In the present work, we describe the remediation of noxious naphthalene (NPN) and 2-naphthol (2-NP) from aqueous phase under visible irradiation. The activated carbon/ZnFe₂O₄ (AC/ZF) nanocomposite was synthesized by simple co-precipitation method.
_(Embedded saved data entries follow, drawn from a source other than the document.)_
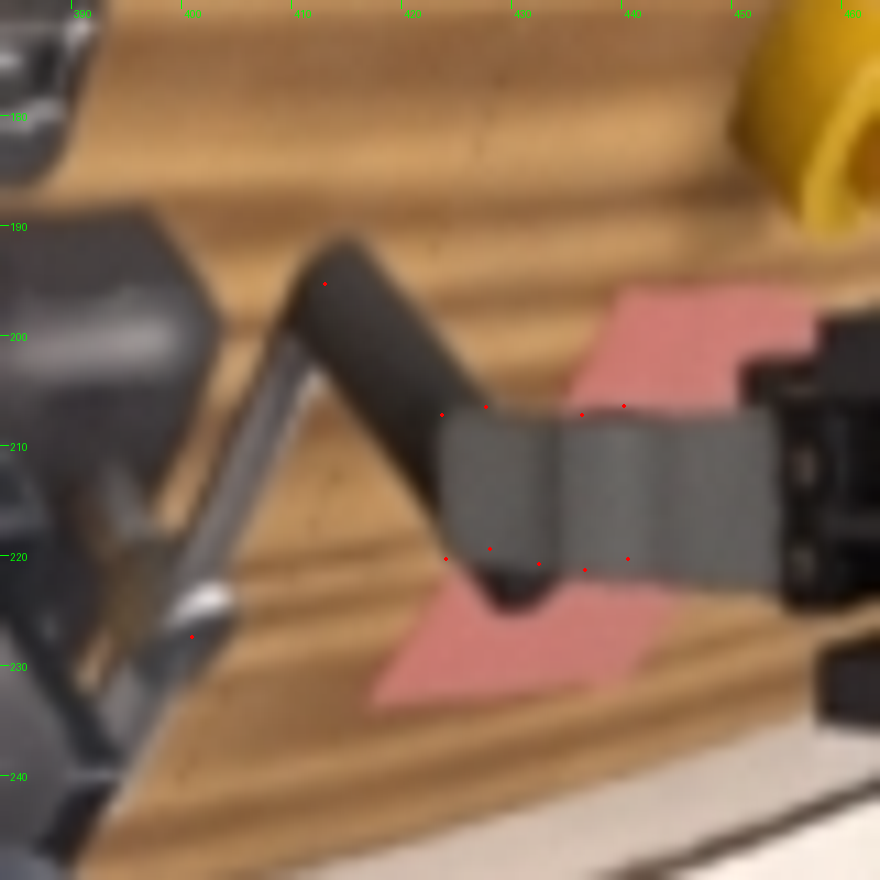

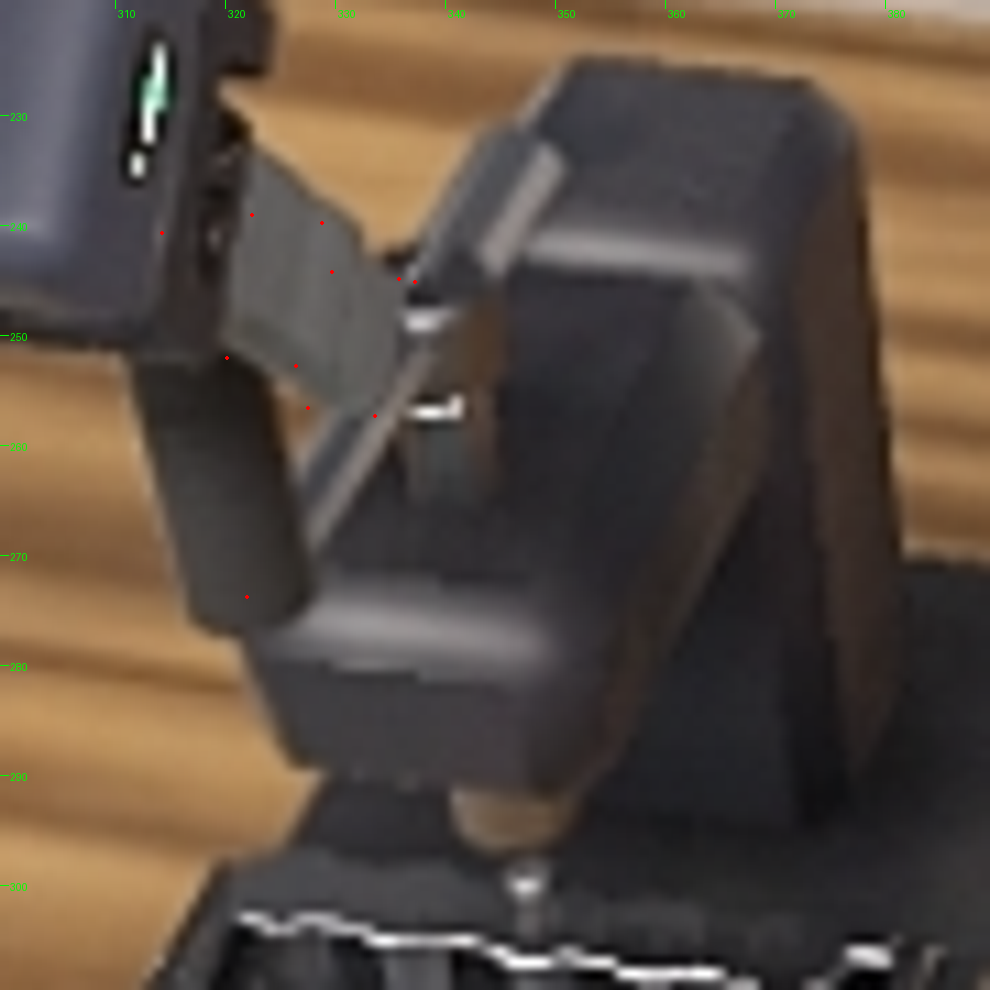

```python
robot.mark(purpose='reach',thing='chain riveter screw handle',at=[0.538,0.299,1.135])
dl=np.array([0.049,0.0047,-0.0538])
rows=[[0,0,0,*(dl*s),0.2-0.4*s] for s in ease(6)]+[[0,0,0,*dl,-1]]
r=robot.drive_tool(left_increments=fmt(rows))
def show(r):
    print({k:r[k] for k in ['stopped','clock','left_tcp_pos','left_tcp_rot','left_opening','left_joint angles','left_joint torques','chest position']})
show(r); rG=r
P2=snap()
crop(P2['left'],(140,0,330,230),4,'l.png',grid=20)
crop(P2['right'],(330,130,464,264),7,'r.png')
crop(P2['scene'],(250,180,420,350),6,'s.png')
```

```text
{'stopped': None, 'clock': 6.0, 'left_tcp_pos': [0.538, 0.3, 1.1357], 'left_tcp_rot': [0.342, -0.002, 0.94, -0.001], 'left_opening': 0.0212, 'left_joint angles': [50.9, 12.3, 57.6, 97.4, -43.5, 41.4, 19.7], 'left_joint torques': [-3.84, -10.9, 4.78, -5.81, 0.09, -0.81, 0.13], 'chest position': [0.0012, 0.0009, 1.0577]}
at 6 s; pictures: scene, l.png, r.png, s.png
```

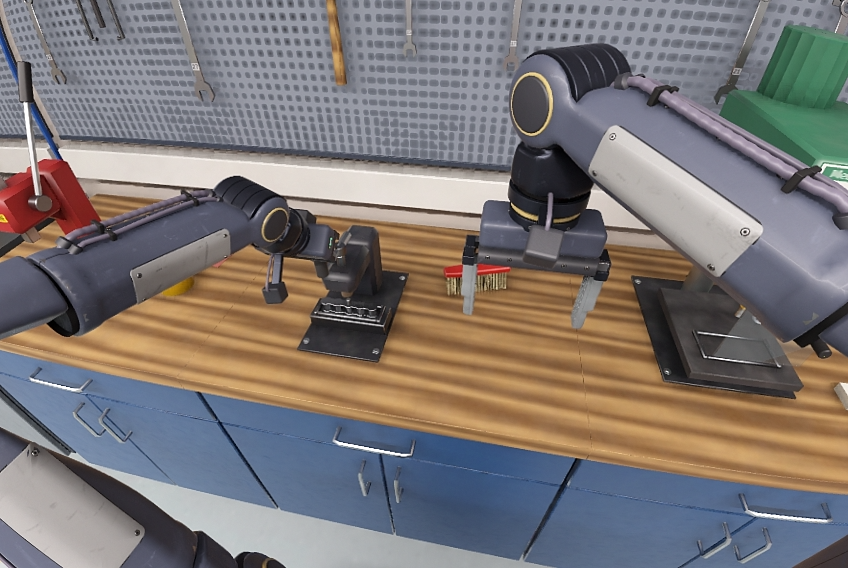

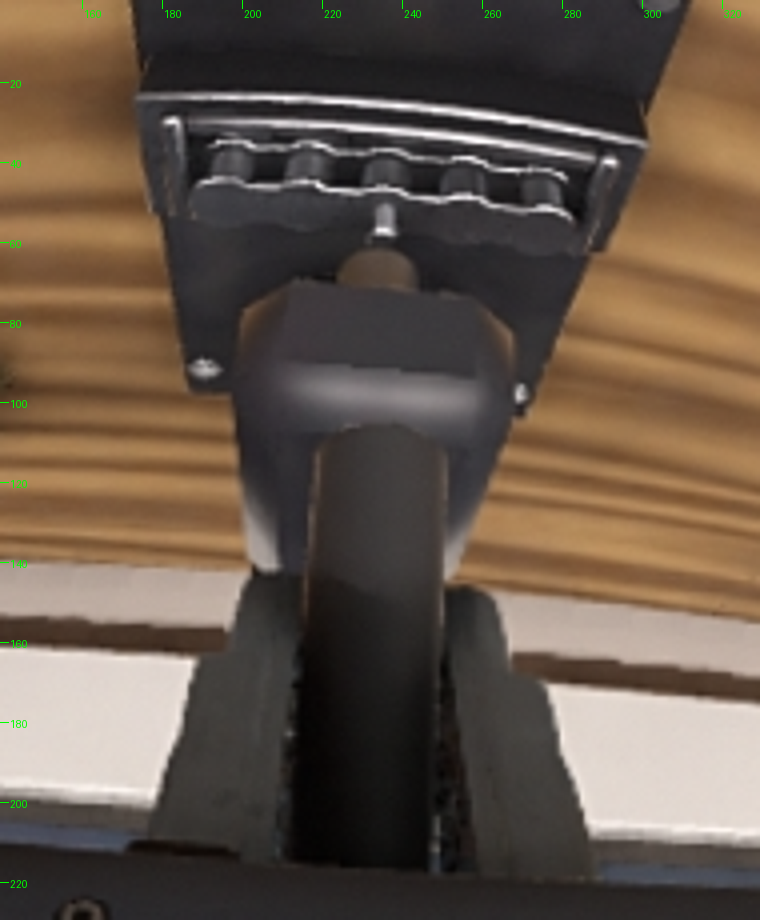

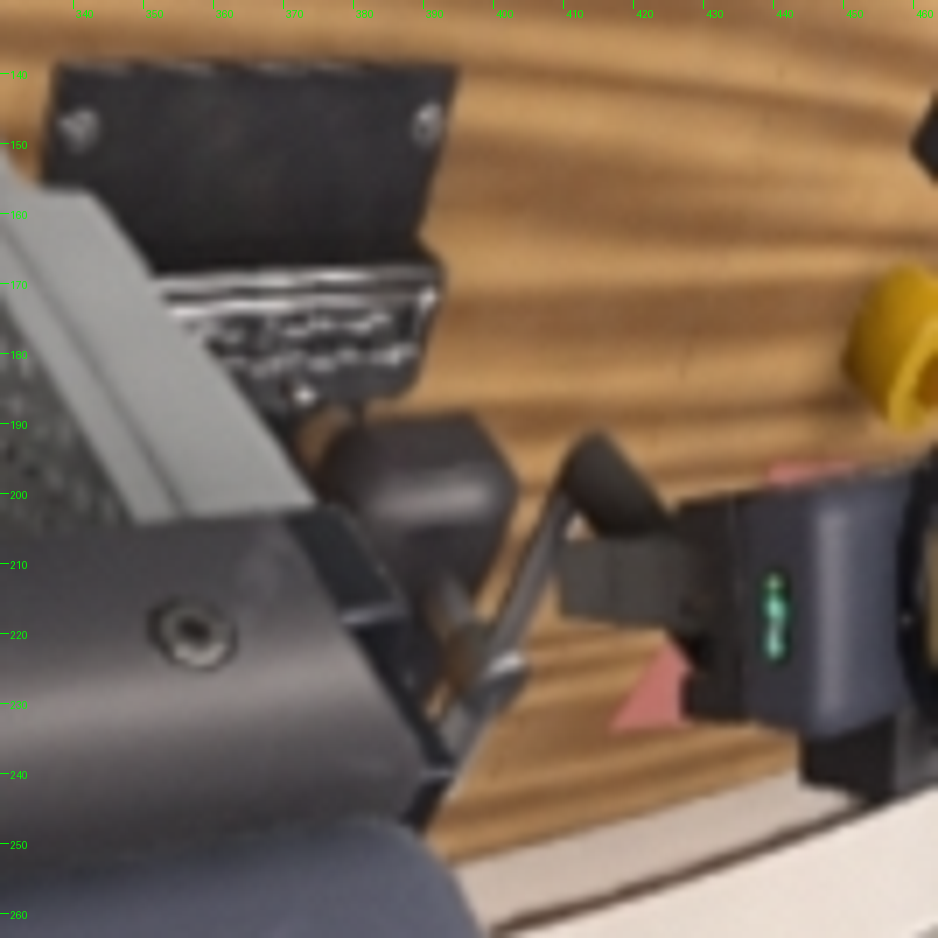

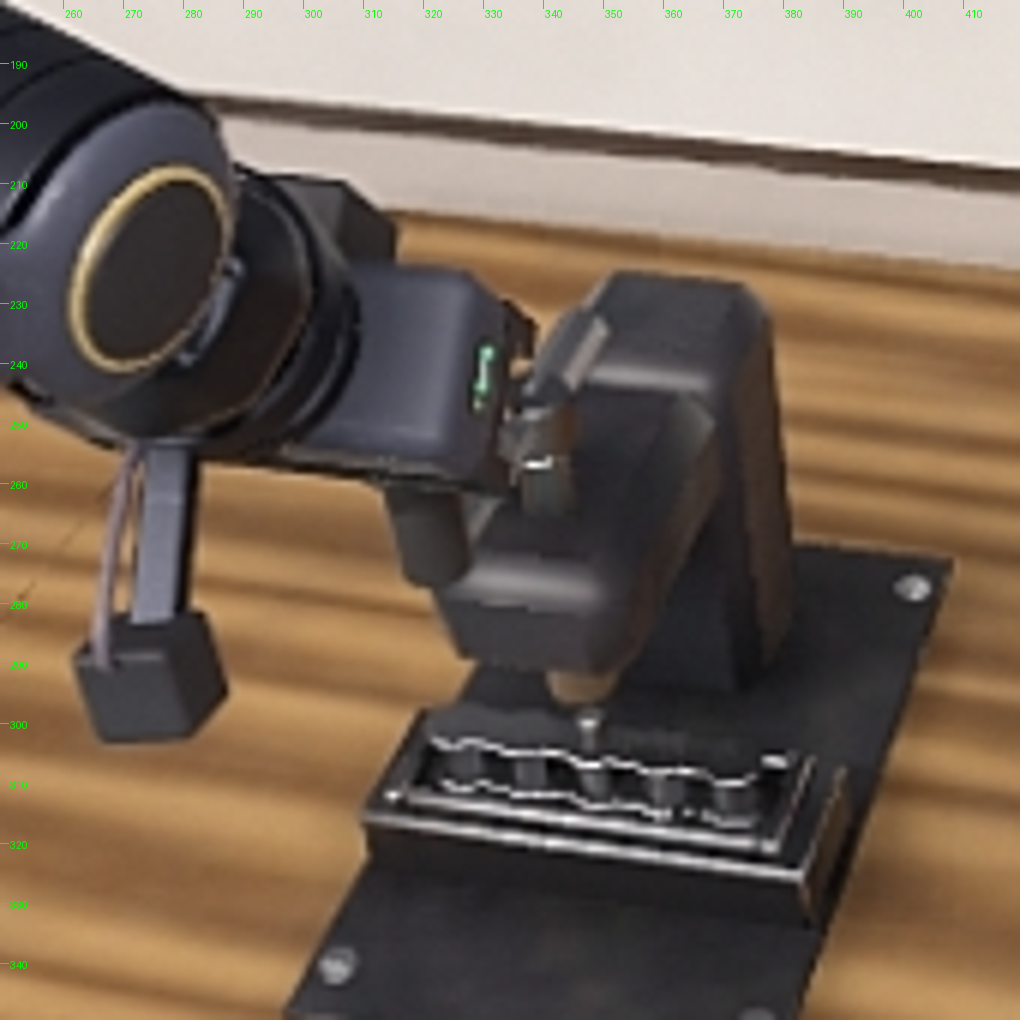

The various instrumental techniques such as Fourier transform infrared (FTIR) spectroscopy, X-ray diffraction (XRD) pattern, surface area analyzer Brunauer-Emmett-Teller (BET), vibrating sample magnetometer (VSM), field emission scanning electron microscopy (FESEM), high resolution transmission electron microscopy (HRTEM), small area diffraction (SAED) pattern, electron dispersive X-ray (EDX), and photoluminescence spectra (PL) were used to study the detailed anatomy of prepared nanocomposite. The XRD, HRTEM, and SAED results indicated that AC/ZF composite has been prepared in nano-phase. The degradation of organic pollutants was studied using high resolution mass spectrometry (HRMS), chemical oxygen demand (COD), and UV–visible (UV–vis) spectrophotometry. The degradation efficiencies of 86.41% and 92.81% were recorded for NPN and 2-NP, respectively, using AC/ZF nanocomposite under synergetic adsorption-photocatalysis (AP) after 160 min of solar illumination. The augmented photocatalytic degradation of pollutants mainly ensued due to the mesoporous nature of the nanocomposite and strongly improved charge separation efficiency of AC/ZF. Therefore, our investigations might reveal a novel, economical, and proficient photoactive material for the removal of highly noxious pollutants from water systems.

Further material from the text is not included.